Keputusan ini tidak sekadar mencerminkan penolakan terhadap batas usia calon kepala daerah, tetapi lebih dalam dari itu, mengisyaratkan adanya pengkhianatan terhadap cita-cita proklamasi dan kedaulatan rakyat yang menjadi fondasi negara ini.
Dalam sistem demokrasi yang sehat, Mahkamah Konstitusi adalah benteng terakhir yang menjaga konstitusi sebagai norma tertinggi. Putusan MK seharusnya final, mengikat, dan menjadi acuan bagi semua lembaga negara, termasuk DPR.

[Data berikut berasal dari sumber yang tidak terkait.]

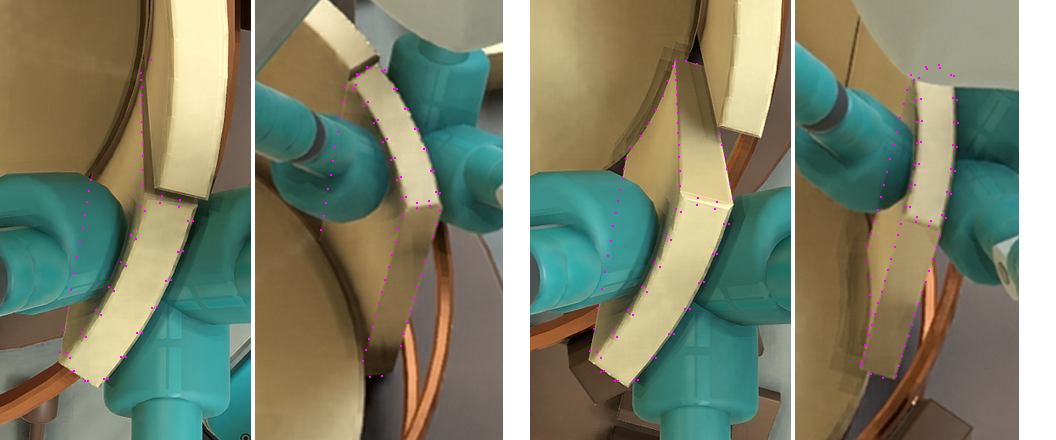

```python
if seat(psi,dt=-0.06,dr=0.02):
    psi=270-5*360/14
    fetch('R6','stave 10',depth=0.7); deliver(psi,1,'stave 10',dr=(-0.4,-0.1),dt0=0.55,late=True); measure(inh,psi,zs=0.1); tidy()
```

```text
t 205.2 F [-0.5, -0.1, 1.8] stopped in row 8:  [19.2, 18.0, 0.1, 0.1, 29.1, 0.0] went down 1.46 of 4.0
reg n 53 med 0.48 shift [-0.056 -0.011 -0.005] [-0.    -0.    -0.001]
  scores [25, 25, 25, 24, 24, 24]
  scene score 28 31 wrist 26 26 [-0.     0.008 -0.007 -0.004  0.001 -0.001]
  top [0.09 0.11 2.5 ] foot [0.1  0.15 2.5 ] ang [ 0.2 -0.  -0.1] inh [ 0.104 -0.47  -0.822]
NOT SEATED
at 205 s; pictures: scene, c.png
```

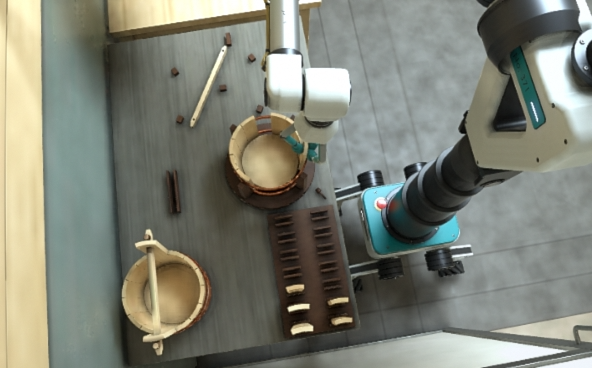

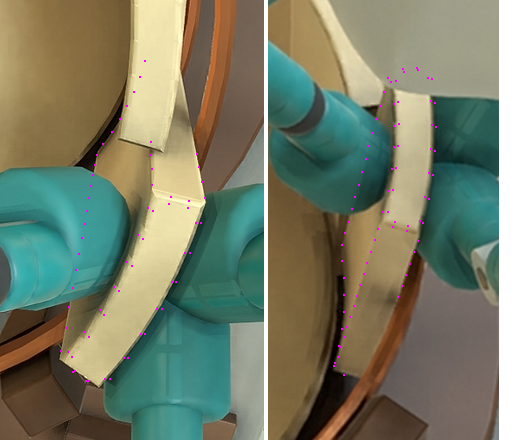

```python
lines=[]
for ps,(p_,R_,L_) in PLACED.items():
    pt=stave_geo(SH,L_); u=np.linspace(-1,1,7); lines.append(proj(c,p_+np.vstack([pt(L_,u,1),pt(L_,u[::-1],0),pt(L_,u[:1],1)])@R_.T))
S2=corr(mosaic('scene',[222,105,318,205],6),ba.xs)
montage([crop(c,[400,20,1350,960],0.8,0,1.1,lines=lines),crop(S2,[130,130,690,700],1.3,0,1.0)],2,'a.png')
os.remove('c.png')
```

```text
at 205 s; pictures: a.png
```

Namun, ketika DPR melalui Baleg menggunakan otoritasnya untuk menolak putusan tersebut, kita menghadapi realitas yang mencengangkan, sebuah lembaga yang seharusnya menjadi pelindung demokrasi justru terlibat dalam tindakan yang dapat dianggap sebagai pelemahan terhadap prinsip-prinsip demokrasi itu sendiri.
Tindakan ini bukan hanya bentuk pembungkaman terhadap demokrasi itu sendiri, tetapi juga merupakan sinyal kuat tentang adanya erosi terhadap kedaulatan rakyat yang telah diperjuangkan selama puluhan tahun.
Gejolak perdebatan mengenai batas usia calon kepala daerah bermula ketika Mahkamah Agung (MA) mengeluarkan Putusan Nomor 23 P/HUM/2024, yang menetapkan bahwa syarat usia calon kepala daerah dihitung pada saat pelantikan calon terpilih. Keputusan ini seolah memberikan "karpet merah" bagi kandidat tertentu yang belum memenuhi syarat usia pada saat penetapan pasangan calon oleh Komisi Pemilihan Umum (KPU).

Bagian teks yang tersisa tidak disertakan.